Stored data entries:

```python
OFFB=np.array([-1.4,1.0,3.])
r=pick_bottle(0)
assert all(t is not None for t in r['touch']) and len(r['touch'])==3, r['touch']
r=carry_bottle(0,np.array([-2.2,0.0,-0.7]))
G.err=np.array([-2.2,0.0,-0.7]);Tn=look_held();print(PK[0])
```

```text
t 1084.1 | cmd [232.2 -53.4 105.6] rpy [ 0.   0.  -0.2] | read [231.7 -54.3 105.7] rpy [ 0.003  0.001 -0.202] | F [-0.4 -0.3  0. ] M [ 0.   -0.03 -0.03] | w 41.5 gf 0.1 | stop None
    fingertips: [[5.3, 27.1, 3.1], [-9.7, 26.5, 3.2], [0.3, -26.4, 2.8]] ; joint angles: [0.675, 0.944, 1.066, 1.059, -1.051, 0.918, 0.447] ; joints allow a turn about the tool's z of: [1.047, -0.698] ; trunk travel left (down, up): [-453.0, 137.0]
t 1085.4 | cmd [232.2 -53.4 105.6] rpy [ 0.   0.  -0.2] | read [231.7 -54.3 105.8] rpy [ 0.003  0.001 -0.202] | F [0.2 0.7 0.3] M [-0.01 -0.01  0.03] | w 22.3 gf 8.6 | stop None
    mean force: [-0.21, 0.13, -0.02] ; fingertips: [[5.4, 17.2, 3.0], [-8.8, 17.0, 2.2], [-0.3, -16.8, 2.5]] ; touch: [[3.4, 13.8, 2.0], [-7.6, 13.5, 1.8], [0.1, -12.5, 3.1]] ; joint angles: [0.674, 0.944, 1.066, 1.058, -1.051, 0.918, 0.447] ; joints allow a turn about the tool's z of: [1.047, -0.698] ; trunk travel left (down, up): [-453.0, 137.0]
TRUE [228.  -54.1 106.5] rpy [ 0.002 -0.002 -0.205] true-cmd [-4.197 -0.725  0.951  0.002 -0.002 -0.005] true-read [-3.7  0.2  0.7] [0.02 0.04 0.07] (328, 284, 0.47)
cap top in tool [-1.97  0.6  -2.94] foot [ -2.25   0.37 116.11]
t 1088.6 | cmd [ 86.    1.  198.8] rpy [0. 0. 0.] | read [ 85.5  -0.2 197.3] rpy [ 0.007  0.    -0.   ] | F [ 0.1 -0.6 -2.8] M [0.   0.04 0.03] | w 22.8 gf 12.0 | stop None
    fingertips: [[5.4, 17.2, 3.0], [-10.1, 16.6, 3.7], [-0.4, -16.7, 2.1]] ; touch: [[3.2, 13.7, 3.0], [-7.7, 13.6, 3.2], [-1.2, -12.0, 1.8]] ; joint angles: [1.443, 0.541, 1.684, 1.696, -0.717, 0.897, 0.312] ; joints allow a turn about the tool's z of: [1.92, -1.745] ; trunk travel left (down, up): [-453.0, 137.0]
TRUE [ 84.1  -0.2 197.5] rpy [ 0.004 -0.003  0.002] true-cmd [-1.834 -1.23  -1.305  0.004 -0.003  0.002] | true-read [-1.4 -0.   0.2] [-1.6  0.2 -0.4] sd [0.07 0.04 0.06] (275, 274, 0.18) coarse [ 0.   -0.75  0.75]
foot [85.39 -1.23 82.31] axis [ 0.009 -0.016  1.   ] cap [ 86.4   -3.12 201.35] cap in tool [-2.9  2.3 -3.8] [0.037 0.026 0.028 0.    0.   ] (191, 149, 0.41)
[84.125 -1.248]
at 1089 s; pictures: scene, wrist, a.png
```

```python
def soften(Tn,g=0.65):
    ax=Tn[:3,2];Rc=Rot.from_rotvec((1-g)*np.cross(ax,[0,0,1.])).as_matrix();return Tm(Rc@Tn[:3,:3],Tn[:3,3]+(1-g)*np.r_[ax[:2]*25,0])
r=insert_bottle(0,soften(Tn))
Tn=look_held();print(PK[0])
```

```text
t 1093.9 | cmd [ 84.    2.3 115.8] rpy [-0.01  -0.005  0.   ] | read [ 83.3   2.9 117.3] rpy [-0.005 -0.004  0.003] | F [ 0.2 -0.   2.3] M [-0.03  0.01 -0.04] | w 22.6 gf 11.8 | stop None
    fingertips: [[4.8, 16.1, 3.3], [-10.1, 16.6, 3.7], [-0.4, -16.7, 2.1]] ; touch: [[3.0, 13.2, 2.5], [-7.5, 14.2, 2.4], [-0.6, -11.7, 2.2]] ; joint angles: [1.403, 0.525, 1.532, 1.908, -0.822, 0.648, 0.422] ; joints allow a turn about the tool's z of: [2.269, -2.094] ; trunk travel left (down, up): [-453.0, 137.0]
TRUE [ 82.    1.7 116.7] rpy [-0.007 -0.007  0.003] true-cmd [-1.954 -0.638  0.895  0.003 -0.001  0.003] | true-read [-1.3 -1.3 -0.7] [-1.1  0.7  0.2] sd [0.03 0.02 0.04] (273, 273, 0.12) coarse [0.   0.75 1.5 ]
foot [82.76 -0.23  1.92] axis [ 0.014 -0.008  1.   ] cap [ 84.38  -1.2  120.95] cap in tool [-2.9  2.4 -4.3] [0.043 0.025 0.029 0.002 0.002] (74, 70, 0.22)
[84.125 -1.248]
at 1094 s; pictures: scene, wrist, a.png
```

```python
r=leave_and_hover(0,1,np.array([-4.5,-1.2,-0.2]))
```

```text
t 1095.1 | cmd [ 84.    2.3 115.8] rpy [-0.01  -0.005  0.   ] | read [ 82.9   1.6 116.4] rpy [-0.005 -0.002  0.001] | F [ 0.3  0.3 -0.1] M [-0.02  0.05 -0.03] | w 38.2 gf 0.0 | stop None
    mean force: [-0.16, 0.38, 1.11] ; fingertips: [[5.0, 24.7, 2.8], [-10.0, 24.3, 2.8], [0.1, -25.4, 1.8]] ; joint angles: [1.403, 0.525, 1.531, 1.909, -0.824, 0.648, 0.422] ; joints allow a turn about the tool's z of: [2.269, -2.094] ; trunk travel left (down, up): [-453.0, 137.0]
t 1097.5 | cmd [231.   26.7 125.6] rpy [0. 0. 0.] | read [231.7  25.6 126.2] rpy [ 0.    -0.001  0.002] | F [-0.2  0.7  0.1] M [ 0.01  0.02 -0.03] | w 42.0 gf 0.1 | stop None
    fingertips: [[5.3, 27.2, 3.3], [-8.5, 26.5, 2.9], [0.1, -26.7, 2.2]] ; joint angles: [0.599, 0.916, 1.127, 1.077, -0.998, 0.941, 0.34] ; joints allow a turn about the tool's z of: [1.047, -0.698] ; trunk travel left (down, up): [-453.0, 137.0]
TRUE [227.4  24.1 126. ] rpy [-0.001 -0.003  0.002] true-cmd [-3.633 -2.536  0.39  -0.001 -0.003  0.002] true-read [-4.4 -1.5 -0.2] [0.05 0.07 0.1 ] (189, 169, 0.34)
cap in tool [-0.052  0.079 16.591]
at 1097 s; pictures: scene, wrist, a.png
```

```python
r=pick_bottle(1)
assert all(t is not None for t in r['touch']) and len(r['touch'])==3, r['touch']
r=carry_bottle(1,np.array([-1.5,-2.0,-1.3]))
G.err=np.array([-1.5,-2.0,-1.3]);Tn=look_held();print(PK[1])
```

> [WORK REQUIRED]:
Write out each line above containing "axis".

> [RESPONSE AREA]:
foot [85.39 -1.23 82.31] axis [ 0.009 -0.016  1.   ] cap [ 86.4   -3.12 201.35] cap in tool [-2.9  2.3 -3.8] [0.037 0.026 0.028 0.    0.   ] (191, 149, 0.41)
foot [82.76 -0.23  1.92] axis [ 0.014 -0.008  1.   ] cap [ 84.38  -1.2  120.95] cap in tool [-2.9  2.4 -4.3] [0.043 0.025 0.029 0.002 0.002] (74, 70, 0.22)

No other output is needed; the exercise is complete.